Les pilotes de Ryanair entrent en grève du zèle, gros retards en perspective

L'utimatum posé par la fédération des pilotes de Ryanair n'ayant pas reçu de réponse de la part de la direction, les pilotes de la compagnie irlandaise ont décidé de rentrer en "grève blanche".

Concrètement, ils s'en tiendront au strict minimum lors de leurs journées de travail. Par exemple, il est stipulé dans leur contrat qu'ils doivent arriver 45 minutes avant le décollage de l'avion, mais dans la pratique, les pilotes sont obligés d'arriver plus tôt afin que le décollage se fasse sans retard. Désormais, ils arriveront effectivement 45 minutes avant, quitte à ce que l'avion ne parte pas à l'heure. Ils comptent également prendre plus de temps pour atterrir, et parquer les avions. En d'autres mots, une grève du zèle, qui engendrera certainement des retards conséquents dans les 60 bases Ryanair qui ont posé l'ultimatum.

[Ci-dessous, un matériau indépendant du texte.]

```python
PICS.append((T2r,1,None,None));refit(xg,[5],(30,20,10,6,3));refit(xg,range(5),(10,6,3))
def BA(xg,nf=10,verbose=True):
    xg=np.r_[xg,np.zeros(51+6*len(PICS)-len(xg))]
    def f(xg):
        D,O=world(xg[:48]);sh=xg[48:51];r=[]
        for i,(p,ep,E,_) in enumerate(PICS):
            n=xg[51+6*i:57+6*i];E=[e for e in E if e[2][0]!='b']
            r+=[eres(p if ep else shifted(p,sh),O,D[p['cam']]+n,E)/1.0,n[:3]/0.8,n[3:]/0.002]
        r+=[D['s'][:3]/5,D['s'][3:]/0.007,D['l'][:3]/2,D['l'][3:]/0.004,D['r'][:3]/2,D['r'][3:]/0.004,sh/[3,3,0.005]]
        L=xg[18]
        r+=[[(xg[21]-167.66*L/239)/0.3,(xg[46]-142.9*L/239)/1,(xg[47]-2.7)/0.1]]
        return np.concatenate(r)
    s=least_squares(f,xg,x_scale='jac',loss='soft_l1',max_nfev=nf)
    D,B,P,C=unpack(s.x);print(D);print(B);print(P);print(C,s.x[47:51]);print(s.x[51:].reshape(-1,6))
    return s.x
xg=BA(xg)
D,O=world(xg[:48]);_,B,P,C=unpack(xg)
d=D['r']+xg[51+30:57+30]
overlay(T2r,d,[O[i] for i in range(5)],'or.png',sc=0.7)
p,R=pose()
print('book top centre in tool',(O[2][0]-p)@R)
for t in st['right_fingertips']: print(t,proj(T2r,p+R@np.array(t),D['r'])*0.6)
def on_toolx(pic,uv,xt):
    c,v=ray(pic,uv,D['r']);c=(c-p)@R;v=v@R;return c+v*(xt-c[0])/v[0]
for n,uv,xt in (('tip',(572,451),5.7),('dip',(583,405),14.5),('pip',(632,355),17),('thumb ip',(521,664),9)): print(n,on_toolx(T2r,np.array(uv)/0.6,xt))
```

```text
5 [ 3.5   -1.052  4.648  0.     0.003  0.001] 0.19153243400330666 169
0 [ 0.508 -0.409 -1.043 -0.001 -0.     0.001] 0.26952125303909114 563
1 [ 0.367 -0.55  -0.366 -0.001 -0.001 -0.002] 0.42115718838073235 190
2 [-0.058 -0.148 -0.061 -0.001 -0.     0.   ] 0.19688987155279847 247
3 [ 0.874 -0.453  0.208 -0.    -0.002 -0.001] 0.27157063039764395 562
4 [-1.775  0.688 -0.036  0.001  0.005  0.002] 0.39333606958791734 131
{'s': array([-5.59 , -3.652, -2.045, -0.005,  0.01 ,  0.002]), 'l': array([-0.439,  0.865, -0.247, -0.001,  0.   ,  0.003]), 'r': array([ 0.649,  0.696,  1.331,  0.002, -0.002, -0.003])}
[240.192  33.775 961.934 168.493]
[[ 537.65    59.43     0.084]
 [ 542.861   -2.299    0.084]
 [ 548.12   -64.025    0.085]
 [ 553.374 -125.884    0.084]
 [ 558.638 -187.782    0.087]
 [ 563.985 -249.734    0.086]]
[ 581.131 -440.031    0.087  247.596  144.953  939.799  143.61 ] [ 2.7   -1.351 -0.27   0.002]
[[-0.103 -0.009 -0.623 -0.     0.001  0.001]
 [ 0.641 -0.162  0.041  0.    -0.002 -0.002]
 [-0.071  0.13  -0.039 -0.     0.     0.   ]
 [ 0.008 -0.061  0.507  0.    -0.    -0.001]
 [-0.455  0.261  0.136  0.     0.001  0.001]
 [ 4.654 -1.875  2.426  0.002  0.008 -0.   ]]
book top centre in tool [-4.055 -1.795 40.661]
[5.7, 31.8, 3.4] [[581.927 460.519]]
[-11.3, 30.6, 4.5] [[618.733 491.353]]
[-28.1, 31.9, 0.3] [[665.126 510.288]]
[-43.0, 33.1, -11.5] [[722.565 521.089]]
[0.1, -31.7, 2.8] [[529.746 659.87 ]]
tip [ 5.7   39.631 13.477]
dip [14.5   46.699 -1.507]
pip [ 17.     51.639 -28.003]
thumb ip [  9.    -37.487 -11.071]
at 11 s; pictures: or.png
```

Ce mercredi, dans une lettre commune, les pilotes avaient posé un ultimatum à la direction s'ils ne répondaient pas à leurs demandes : de véritables contrats, les pilotes étant payés à l'heure actuellement, soit un contrat fixe avec les protections sociales liées (congés payés, cotisations pour la pension, etc.). Les pilotes doivent également payer leur uniforme ainsi que les formations, une situation perçue comme inacceptable.

Vols Ryanair annulés: plusieurs pilotes sortent du bois

La compagnie low cost irlandaise avait dans un premier temps justifié l'annulation de 2000 vols par sa volonté d'améliorer la ponctualité. Elle a ensuite également avoué qu'un problème de planning lié aux congés des pilotes expliquait aussi ces suppressions.

Ce conflit social, tension latente au sein de l'entreprise, a récemment eu des répercussions directes sur le service de la compagnie : jusque fin octobre, et depuis début septembre, 40 à 50 avions sont supprimés quotidiennement, suite à des problèmes de planning liés aux congés des pilotes. Dans un premier temps, Ryanair n'avait pas communiqué à l'avance de ces suppressions, entraînant la colère des voyageurs malheureux.